Tentativa de Acordo: Diálogo Frustrado com a Mineradora

Antes de recorrer ao sistema judiciário, o MPF promoveu reuniões com a Vale, o Ministério Público de Minas Gerais (MPMG) e órgãos ambientais, visando a construção de uma solução consensual. Essas tratativas resultaram em uma proposta de compromisso que incluía medidas para recuperação ambiental, revisão do sistema de drenagem e pagamento de indenizações. No entanto, o documento não foi assinado pela mineradora, o que gerou a necessidade da intervenção judicial.

A situação ressalta a importância de um gerenciamento adequado de riscos nas operações de mineração, especialmente em regiões vulneráveis a eventos climáticos extremos. A recuperação e a segurança das operações devem ser prioridade, visando não apenas a conformidade legal, mas também a proteção do meio ambiente e das comunidades locais.

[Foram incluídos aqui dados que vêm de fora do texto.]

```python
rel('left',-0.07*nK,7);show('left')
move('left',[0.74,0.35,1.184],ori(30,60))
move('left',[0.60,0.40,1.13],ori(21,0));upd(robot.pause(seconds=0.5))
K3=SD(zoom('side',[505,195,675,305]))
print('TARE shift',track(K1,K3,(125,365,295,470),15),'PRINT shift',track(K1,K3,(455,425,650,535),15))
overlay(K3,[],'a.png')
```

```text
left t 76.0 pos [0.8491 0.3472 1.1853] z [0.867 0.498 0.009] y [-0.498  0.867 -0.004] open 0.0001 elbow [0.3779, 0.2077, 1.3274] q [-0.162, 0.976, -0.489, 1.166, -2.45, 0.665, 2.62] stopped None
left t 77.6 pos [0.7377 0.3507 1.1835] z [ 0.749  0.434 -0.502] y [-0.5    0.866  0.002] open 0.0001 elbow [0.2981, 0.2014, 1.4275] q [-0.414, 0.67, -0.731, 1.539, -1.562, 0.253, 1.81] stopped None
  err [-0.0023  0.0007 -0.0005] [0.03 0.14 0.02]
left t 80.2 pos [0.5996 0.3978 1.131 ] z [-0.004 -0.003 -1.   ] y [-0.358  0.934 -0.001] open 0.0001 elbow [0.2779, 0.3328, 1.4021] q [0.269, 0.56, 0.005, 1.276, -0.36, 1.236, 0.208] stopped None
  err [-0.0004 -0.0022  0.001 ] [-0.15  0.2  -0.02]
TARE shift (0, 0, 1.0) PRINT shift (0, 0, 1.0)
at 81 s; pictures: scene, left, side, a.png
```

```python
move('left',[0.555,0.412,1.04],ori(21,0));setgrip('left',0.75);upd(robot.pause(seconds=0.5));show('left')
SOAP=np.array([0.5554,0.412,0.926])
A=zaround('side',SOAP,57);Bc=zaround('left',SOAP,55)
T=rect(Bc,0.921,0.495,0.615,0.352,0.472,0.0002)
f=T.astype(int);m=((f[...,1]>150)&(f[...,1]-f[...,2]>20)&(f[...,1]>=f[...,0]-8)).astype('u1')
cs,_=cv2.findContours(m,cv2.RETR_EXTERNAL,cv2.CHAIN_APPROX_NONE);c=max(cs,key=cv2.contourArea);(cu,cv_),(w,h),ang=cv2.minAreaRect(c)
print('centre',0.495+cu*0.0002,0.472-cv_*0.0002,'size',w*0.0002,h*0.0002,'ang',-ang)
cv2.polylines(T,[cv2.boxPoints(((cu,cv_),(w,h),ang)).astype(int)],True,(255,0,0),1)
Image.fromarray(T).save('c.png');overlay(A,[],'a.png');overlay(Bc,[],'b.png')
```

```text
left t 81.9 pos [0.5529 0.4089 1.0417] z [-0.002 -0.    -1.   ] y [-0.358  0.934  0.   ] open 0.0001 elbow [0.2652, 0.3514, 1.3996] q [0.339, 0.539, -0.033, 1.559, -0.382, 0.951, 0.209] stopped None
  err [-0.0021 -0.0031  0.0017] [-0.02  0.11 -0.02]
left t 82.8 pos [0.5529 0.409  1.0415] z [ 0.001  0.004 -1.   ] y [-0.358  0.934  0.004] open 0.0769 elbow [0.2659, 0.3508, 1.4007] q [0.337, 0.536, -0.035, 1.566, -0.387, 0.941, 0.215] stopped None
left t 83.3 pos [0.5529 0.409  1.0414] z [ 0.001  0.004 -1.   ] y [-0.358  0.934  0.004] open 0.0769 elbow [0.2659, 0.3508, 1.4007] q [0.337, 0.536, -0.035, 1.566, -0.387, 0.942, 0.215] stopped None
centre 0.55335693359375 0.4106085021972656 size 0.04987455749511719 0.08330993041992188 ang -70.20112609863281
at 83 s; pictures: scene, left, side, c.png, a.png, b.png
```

Conclusão: O Caminho para a Responsabilidade Ambiental

A ação do MPF contra a Vale S.A. evidencia a necessidade urgente de uma abordagem mais rigorosa em relação à segurança e à responsabilidade ambiental nas operações de mineração. A auditoria técnica independente e a fiscalização contínua são passos cruciais para garantir que a recuperação ambiental ocorra de forma eficaz e que eventos similares não se repitam no futuro. O compromisso com práticas sustentáveis e a transparência são fundamentais para restaurar a confiança das comunidades e stakeholders no setor de mineração.